Closely integrated with the Oracle Solaris operating system, Oracle's SPARC-based systems provide customers extreme performance to maximize the up-time and ROI of mission-critical enterprise applications and cloud services—at a fraction of the cost of mainframe computers. With a long history of record-breaking performance, SPARC-based systems have achieved over 450 record benchmarks, with 32 currently standing. Today, the SPARC processor family is used in Oracle's enterprise servers to create architectures that are optimized for a powerful mix of applications, from CRM systems and Java/Web middleware infrastructure applications to mission-critical ERP and backend OLTP/data warehousing enterprise applications that depend on high availability and scalability.
SPARC Innovations Continue
Building on over 27 years of innovations and a long list of "firsts," Oracle continues to engineer record-breaking SPARC-based systems running Oracle Solaris.

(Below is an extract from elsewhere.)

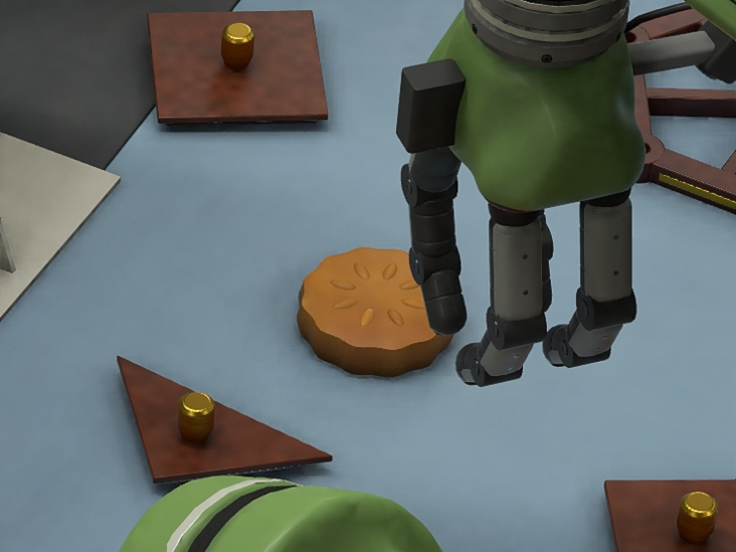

As first announced at Hot Chips 2014, Oracle’s new and revolutionary Software in Silicon technology hardwires key software processes directly onto the processor. Software in Silicon accelerates functions running on special engines on the processor's silicon, separate from its cores, and speeds up application performance while retaining the overall functionality of the processor.